When a client doesn’t show up for a hearing, Lindsey calmly orders a bench warrant for his arrest, ensuring that one day the client will show up in handcuffs. By 4:10 p.m., after extensive legal wrangling over a young male defendant charged with public drunkenness, Lindsey steps in to untangle a miscommunication between an assistant DA and the public defender’s newly licensed law clerk – currently overseen by Gross.
The issue revolves around the defendant paying a booking fee of $300, which cannot be waived, and after a long Friday filled with arguing, preceded by four long days of additional arguing, Lindsey identifies the miscommunication and clears the way for a deal both sides can live with.
“Is he out there?” asks Lindsey, referring to the defendant.
A young man is brought inside and sits. Lindsey explains the deal to the young man, who agrees to it on the spot. “You are free to go,” he tells him. “Please change your lifestyle, alright?” The young man nods. “Good luck to you,” says Lindsey, with the air of a man expecting change, and thus concludes the day’s proceedings with Lindsey wishing the attorneys well and slipping out his private exit.
Driving back to Harrisburg in rush hour traffic, Gross says her success stories are the clients she never hears from again. With so many cases involving drug and alcohol abuse, Gross understands that treating defendants is more time consuming and expensive, but in her experience, it’s also more effective than jail. She’s proud to list Dauphin County’s progressive slate of programs including Veteran’s Court, Mental Health Court and Drug Court, which are dedicated to helping specific individuals who may need treatment more than punishment.
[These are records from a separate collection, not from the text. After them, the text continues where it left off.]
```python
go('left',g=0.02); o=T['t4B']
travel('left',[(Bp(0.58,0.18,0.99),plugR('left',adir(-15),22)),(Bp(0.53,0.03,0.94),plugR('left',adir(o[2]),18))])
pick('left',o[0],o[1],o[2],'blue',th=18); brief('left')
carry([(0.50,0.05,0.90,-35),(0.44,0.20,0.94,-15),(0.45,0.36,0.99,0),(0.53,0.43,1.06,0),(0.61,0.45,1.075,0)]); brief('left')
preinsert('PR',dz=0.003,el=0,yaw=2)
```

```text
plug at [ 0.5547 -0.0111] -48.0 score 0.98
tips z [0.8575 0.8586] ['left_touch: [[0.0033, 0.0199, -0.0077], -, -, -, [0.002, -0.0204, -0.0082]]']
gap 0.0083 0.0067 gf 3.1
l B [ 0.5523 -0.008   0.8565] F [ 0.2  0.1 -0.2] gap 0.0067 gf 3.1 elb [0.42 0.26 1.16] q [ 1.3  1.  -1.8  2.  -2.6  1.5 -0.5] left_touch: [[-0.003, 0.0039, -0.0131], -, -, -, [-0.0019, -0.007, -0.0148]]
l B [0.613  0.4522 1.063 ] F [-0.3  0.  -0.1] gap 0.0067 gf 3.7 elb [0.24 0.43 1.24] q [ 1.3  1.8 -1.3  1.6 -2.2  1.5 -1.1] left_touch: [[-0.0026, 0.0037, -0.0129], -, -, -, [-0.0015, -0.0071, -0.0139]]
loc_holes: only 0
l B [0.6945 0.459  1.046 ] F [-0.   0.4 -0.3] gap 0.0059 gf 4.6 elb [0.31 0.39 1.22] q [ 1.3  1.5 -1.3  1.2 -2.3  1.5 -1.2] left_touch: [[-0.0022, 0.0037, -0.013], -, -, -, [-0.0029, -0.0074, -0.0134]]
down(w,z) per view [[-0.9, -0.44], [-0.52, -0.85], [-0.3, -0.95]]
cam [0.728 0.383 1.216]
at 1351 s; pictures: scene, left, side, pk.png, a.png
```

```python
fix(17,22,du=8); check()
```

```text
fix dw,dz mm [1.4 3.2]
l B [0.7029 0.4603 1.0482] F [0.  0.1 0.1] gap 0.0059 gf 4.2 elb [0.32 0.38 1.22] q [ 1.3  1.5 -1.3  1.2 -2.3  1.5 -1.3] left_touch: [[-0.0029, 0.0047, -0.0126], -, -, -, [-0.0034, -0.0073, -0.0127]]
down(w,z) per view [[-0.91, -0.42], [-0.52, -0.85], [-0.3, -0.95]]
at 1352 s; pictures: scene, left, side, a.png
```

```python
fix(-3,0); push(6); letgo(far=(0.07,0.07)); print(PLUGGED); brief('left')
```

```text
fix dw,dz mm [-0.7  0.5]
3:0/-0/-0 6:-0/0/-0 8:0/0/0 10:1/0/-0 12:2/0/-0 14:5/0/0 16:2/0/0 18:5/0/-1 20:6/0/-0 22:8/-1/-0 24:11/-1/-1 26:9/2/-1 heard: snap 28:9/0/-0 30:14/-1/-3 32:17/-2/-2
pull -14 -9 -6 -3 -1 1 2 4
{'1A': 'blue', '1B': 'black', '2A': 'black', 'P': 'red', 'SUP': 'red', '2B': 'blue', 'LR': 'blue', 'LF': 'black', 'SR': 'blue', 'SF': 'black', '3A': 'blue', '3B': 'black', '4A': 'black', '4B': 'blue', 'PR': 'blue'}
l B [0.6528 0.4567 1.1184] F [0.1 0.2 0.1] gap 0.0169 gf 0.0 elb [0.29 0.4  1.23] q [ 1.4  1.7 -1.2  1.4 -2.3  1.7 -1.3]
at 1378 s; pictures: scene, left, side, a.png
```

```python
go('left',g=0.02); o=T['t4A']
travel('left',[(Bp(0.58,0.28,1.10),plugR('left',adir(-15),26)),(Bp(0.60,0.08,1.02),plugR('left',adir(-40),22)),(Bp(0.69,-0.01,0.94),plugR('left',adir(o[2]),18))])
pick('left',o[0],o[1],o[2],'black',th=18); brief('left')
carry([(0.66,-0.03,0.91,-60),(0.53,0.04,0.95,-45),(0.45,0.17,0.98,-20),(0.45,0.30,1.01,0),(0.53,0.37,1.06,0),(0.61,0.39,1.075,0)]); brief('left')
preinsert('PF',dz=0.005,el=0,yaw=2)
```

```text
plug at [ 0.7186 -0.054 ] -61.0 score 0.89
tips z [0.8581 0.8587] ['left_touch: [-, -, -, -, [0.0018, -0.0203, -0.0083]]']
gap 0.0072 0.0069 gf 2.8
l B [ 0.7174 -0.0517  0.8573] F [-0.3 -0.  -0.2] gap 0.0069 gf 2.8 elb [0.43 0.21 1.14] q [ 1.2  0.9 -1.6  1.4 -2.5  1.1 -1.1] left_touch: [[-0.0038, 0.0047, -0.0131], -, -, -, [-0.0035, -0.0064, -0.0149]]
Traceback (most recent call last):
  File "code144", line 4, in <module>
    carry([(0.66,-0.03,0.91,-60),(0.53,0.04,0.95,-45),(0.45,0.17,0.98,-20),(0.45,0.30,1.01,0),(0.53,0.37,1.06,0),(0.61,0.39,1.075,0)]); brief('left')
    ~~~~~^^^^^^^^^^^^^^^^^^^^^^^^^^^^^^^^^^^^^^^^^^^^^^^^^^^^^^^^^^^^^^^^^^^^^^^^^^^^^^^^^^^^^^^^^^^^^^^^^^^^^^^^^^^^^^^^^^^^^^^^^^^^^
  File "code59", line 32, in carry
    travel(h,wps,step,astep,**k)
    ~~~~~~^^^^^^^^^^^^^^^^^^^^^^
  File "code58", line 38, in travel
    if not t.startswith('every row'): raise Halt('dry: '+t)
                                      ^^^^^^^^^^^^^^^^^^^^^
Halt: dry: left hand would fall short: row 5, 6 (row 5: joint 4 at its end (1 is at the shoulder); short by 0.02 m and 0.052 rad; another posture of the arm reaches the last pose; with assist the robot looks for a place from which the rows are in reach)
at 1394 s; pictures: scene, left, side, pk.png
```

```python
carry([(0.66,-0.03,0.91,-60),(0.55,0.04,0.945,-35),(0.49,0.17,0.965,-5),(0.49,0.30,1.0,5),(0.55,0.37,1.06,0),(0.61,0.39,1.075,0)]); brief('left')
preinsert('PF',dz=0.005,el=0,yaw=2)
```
It’s 5 p.m. when Gross gets back to downtown Harrisburg. The hallways are empty, the phones are silent and Gross’s westward facing office is rendered glaringly bright from a low setting sun. She glances at her phone on the windowsill, where five voicemails now sit waiting. Her inbox also needs attention. It’s Friday evening, and Gross wants to be driving home, listening to National Public Radio and taking her new puppy for a walk before tucking in with a movie from Netflix.
But the administrative duties cannot wait, and public defenders don’t have full-time individual secretaries (there are three secretaries for approximately 24 public defenders). In a private firm, these functions would be handled automatically. Gross would have an assistant or a paralegal, but instead of freeing a woman from jail to attend her child’s surgery – as Gross did earlier in the day – she would be focused on “getting her billables.” Instead of arguing all day in court, responding dynamically to questions from judges and adapting on-the-fly to competing assistant DAs, she would be reviewing contracts 10 hours a day in a bigger, quieter, perhaps fancier office – and maybe she’d drive a nicer car.
It’s no secret that public defenders, paid for by the government, earn far less than the generous salaries enjoyed by their private attorney contemporaries. But after spending the day with Gross, it seems she takes her payment in the bond of daily battle, in thinking and fighting on her feet and in finding the humanity behind every defendant.